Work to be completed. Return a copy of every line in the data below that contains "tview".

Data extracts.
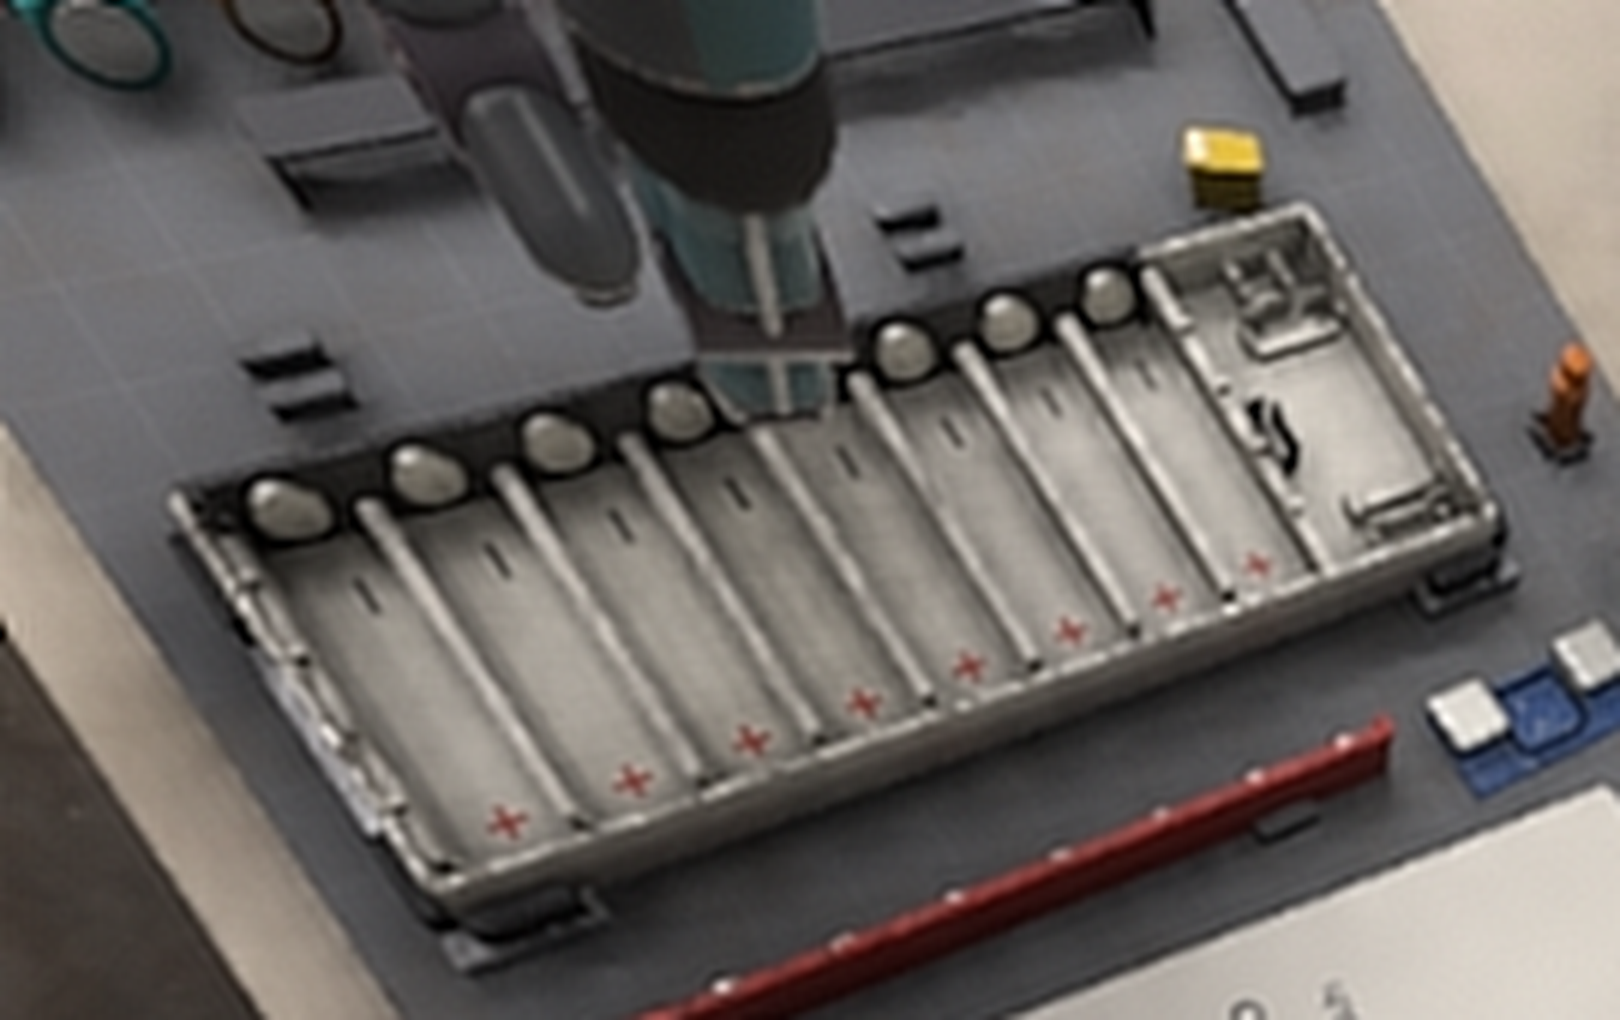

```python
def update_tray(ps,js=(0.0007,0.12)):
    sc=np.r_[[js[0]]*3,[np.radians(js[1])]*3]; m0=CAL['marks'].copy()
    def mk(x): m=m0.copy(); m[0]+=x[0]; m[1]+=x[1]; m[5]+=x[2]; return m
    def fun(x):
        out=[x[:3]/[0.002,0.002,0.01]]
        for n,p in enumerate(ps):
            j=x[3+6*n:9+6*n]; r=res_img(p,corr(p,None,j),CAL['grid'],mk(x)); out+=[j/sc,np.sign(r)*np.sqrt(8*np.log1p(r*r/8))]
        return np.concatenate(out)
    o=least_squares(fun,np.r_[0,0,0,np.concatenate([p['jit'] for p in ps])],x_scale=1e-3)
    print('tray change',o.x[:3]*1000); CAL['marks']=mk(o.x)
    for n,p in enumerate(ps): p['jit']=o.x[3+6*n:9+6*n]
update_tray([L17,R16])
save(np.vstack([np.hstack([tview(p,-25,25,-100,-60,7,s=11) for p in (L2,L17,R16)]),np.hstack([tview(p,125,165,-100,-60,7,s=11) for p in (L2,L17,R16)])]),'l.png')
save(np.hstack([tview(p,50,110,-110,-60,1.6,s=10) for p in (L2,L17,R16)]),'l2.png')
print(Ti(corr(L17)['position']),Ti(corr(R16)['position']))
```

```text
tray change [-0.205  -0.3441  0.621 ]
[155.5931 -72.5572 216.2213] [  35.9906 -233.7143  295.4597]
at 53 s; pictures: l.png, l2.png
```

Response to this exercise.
save(np.vstack([np.hstack([tview(p,-25,25,-100,-60,7,s=11) for p in (L2,L17,R16)]),np.hstack([tview(p,125,165,-100,-60,7,s=11) for p in (L2,L17,R16)])]),'l.png')
save(np.hstack([tview(p,50,110,-110,-60,1.6,s=10) for p in (L2,L17,R16)]),'l2.png')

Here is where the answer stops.